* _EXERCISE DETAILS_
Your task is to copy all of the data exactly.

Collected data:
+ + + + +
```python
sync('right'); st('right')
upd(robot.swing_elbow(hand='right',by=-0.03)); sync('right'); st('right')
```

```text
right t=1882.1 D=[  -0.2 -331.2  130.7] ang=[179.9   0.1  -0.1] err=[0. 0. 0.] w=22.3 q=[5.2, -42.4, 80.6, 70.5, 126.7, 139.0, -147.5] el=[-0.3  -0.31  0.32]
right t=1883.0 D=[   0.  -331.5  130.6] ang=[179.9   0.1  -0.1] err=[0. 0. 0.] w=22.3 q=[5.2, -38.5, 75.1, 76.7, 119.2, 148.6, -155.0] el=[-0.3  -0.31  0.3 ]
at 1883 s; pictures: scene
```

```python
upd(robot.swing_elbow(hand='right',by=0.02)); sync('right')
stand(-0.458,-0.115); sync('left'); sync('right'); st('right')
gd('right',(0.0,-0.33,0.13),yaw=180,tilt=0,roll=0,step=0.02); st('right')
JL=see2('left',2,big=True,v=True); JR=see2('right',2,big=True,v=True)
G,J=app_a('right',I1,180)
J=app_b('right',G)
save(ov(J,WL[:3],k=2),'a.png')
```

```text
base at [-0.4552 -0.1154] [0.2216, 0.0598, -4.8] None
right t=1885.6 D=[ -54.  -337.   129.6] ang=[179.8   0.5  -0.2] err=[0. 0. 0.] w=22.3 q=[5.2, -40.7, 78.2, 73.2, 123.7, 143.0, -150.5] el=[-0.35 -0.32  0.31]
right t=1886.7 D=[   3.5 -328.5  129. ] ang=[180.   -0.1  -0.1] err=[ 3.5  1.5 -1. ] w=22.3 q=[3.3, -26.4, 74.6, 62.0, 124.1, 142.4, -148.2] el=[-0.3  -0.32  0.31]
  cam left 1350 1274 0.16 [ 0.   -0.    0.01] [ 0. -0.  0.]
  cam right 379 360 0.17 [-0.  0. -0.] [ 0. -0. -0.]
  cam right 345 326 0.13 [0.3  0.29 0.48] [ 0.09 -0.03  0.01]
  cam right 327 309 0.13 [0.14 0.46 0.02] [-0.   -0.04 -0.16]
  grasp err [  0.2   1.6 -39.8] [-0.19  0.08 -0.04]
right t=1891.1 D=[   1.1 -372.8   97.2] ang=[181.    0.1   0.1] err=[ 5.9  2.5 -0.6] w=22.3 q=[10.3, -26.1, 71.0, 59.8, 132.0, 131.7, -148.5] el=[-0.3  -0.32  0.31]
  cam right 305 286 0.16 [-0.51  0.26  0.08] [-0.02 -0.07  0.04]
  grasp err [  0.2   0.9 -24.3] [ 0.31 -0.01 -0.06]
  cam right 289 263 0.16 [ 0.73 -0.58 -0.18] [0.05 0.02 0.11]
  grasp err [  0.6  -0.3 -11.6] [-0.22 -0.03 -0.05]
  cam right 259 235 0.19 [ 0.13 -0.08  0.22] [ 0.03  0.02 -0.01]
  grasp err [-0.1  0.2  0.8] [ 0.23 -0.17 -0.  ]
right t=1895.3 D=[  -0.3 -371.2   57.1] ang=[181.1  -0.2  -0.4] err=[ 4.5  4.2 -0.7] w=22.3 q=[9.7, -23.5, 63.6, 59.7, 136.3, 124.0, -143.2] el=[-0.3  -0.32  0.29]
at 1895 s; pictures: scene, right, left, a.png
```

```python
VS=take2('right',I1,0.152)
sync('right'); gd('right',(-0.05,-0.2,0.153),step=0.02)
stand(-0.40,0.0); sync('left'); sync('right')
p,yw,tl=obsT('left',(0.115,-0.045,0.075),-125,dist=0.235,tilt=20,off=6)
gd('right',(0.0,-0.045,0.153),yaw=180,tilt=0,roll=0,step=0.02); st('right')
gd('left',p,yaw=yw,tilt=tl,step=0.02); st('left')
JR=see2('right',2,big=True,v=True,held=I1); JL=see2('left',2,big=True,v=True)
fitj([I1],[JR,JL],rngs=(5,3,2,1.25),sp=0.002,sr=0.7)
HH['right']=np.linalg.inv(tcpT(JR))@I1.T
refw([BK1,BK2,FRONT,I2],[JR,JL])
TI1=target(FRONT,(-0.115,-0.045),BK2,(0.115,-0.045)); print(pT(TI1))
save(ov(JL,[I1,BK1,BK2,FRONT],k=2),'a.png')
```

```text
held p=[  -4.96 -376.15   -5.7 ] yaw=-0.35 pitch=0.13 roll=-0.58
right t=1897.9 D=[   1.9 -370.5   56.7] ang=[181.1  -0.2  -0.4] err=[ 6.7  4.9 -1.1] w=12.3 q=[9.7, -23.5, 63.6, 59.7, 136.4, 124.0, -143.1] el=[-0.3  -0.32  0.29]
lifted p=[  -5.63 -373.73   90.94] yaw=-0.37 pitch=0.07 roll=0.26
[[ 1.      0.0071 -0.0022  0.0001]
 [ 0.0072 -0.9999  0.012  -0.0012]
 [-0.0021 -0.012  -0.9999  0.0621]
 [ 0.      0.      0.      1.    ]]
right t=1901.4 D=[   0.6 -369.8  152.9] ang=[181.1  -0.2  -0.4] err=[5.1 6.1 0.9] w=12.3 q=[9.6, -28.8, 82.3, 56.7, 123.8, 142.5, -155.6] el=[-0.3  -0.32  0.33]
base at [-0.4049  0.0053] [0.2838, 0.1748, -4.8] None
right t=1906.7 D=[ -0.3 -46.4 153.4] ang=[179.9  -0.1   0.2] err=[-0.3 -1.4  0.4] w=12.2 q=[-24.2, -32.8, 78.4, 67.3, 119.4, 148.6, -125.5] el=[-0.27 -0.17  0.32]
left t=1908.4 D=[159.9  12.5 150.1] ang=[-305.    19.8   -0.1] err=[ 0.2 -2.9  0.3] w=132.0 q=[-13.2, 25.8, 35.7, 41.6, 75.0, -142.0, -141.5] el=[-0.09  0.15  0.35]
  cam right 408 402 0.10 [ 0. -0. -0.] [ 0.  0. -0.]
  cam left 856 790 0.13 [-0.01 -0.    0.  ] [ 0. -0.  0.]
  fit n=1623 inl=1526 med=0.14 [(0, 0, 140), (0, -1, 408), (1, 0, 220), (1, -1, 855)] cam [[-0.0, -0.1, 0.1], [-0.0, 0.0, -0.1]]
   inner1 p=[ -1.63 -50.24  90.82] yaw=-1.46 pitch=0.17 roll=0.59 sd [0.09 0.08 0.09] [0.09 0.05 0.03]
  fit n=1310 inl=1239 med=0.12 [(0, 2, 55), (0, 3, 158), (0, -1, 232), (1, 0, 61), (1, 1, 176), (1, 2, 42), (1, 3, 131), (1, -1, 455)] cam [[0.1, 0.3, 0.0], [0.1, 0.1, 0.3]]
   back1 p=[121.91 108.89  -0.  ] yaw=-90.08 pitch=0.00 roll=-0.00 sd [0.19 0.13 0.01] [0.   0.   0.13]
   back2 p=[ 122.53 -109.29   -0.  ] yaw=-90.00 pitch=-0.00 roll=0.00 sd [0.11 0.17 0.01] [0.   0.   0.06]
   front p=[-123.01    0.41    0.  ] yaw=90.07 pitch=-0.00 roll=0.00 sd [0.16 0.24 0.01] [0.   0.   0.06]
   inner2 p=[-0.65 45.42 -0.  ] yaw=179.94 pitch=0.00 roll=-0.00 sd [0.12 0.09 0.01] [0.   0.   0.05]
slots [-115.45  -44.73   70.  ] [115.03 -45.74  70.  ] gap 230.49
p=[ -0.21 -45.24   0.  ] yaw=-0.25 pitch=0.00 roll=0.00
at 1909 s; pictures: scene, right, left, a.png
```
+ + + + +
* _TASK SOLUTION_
```python
sync('right'); st('right')
upd(robot.swing_elbow(hand='right',by=-0.03)); sync('right'); st('right')
```

```text
right t=1882.1 D=[  -0.2 -331.2  130.7] ang=[179.9   0.1  -0.1] err=[0. 0. 0.] w=22.3 q=[5.2, -42.4, 80.6, 70.5, 126.7, 139.0, -147.5] el=[-0.3  -0.31  0.32]
right t=1883.0 D=[   0.  -331.5  130.6] ang=[179.9   0.1  -0.1] err=[0. 0. 0.] w=22.3 q=[5.2, -38.5, 75.1, 76.7, 119.2, 148.6, -155.0] el=[-0.3  -0.31  0.3 ]
at 1883 s; pictures: scene
```

```python
upd(robot.swing_elbow(hand='right',by=0.02)); sync('right')
stand(-0.458,-0.115); sync('left'); sync('right'); st('right')
gd('right',(0.0,-0.33,0.13),yaw=180,tilt=0,roll=0,step=0.02); st('right')
JL=see2('left',2,big=True,v=True); JR=see2('right',2,big=True,v=True)
G,J=app_a('right',I1,180)
J=app_b('right',G)
save(ov(J,WL[:3],k=2),'a.png')
```

```text
base at [-0.4552 -0.1154] [0.2216, 0.0598, -4.8] None
right t=1885.6 D=[ -54.  -337.   129.6] ang=[179.8   0.5  -0.2] err=[0. 0. 0.] w=22.3 q=[5.2, -40.7, 78.2, 73.2, 123.7, 143.0, -150.5] el=[-0.35 -0.32  0.31]
right t=1886.7 D=[   3.5 -328.5  129. ] ang=[180.   -0.1  -0.1] err=[ 3.5  1.5 -1. ] w=22.3 q=[3.3, -26.4, 74.6, 62.0, 124.1, 142.4, -148.2] el=[-0.3  -0.32  0.31]
  cam left 1350 1274 0.16 [ 0.   -0.    0.01] [ 0. -0.  0.]
  cam right 379 360 0.17 [-0.  0. -0.] [ 0. -0. -0.]
  cam right 345 326 0.13 [0.3  0.29 0.48] [ 0.09 -0.03  0.01]
  cam right 327 309 0.13 [0.14 0.46 0.02] [-0.   -0.04 -0.16]
  grasp err [  0.2   1.6 -39.8] [-0.19  0.08 -0.04]
right t=1891.1 D=[   1.1 -372.8   97.2] ang=[181.    0.1   0.1] err=[ 5.9  2.5 -0.6] w=22.3 q=[10.3, -26.1, 71.0, 59.8, 132.0, 131.7, -148.5] el=[-0.3  -0.32  0.31]
  cam right 305 286 0.16 [-0.51  0.26  0.08] [-0.02 -0.07  0.04]
  grasp err [  0.2   0.9 -24.3] [ 0.31 -0.01 -0.06]
  cam right 289 263 0.16 [ 0.73 -0.58 -0.18] [0.05 0.02 0.11]
  grasp err [  0.6  -0.3 -11.6] [-0.22 -0.03 -0.05]
  cam right 259 235 0.19 [ 0.13 -0.08  0.22] [ 0.03  0.02 -0.01]
  grasp err [-0.1  0.2  0.8] [ 0.23 -0.17 -0.  ]
right t=1895.3 D=[  -0.3 -371.2   57.1] ang=[181.1  -0.2  -0.4] err=[ 4.5  4.2 -0.7] w=22.3 q=[9.7, -23.5, 63.6, 59.7, 136.3, 124.0, -143.2] el=[-0.3  -0.32  0.29]
at 1895 s; pictures: scene, right, left, a.png
```

```python
VS=take2('right',I1,0.152)
sync('right'); gd('right',(-0.05,-0.2,0.153),step=0.02)
stand(-0.40,0.0); sync('left'); sync('right')
p,yw,tl=obsT('left',(0.115,-0.045,0.075),-125,dist=0.235,tilt=20,off=6)
gd('right',(0.0,-0.045,0.153),yaw=180,tilt=0,roll=0,step=0.02); st('right')
gd('left',p,yaw=yw,tilt=tl,step=0.02); st('left')
JR=see2('right',2,big=True,v=True,held=I1); JL=see2('left',2,big=True,v=True)
fitj([I1],[JR,JL],rngs=(5,3,2,1.25),sp=0.002,sr=0.7)
HH['right']=np.linalg.inv(tcpT(JR))@I1.T
refw([BK1,BK2,FRONT,I2],[JR,JL])
TI1=target(FRONT,(-0.115,-0.045),BK2,(0.115,-0.045)); print(pT(TI1))
save(ov(JL,[I1,BK1,BK2,FRONT],k=2),'a.png')
```

```text
held p=[  -4.96 -376.15   -5.7 ] yaw=-0.35 pitch=0.13 roll=-0.58
right t=1897.9 D=[   1.9 -370.5   56.7] ang=[181.1  -0.2  -0.4] err=[ 6.7  4.9 -1.1] w=12.3 q=[9.7, -23.5, 63.6, 59.7, 136.4, 124.0, -143.1] el=[-0.3  -0.32  0.29]
lifted p=[  -5.63 -373.73   90.94] yaw=-0.37 pitch=0.07 roll=0.26
[[ 1.      0.0071 -0.0022  0.0001]
 [ 0.0072 -0.9999  0.012  -0.0012]
 [-0.0021 -0.012  -0.9999  0.0621]
 [ 0.      0.      0.      1.    ]]
right t=1901.4 D=[   0.6 -369.8  152.9] ang=[181.1  -0.2  -0.4] err=[5.1 6.1 0.9] w=12.3 q=[9.6, -28.8, 82.3, 56.7, 123.8, 142.5, -155.6] el=[-0.3  -0.32  0.33]
base at [-0.4049  0.0053] [0.2838, 0.1748, -4.8] None
right t=1906.7 D=[ -0.3 -46.4 153.4] ang=[179.9  -0.1   0.2] err=[-0.3 -1.4  0.4] w=12.2 q=[-24.2, -32.8, 78.4, 67.3, 119.4, 148.6, -125.5] el=[-0.27 -0.17  0.32]
left t=1908.4 D=[159.9  12.5 150.1] ang=[-305.    19.8   -0.1] err=[ 0.2 -2.9  0.3] w=132.0 q=[-13.2, 25.8, 35.7, 41.6, 75.0, -142.0, -141.5] el=[-0.09  0.15  0.35]
  cam right 408 402 0.10 [ 0. -0. -0.] [ 0.  0. -0.]
  cam left 856 790 0.13 [-0.01 -0.    0.  ] [ 0. -0.  0.]
  fit n=1623 inl=1526 med=0.14 [(0, 0, 140), (0, -1, 408), (1, 0, 220), (1, -1, 855)] cam [[-0.0, -0.1, 0.1], [-0.0, 0.0, -0.1]]
   inner1 p=[ -1.63 -50.24  90.82] yaw=-1.46 pitch=0.17 roll=0.59 sd [0.09 0.08 0.09] [0.09 0.05 0.03]
  fit n=1310 inl=1239 med=0.12 [(0, 2, 55), (0, 3, 158), (0, -1, 232), (1, 0, 61), (1, 1, 176), (1, 2, 42), (1, 3, 131), (1, -1, 455)] cam [[0.1, 0.3, 0.0], [0.1, 0.1, 0.3]]
   back1 p=[121.91 108.89  -0.  ] yaw=-90.08 pitch=0.00 roll=-0.00 sd [0.19 0.13 0.01] [0.   0.   0.13]
   back2 p=[ 122.53 -109.29   -0.  ] yaw=-90.00 pitch=-0.00 roll=0.00 sd [0.11 0.17 0.01] [0.   0.   0.06]
   front p=[-123.01    0.41    0.  ] yaw=90.07 pitch=-0.00 roll=0.00 sd [0.16 0.24 0.01] [0.   0.   0.06]
   inner2 p=[-0.65 45.42 -0.  ] yaw=179.94 pitch=0.00 roll=-0.00 sd [0.12 0.09 0.01] [0.   0.   0.05]
slots [-115.45  -44.73   70.  ] [115.03 -45.74  70.  ] gap 230.49
p=[ -0.21 -45.24   0.  ] yaw=-0.25 pitch=0.00 roll=0.00
at 1909 s; pictures: scene, right, left, a.png
```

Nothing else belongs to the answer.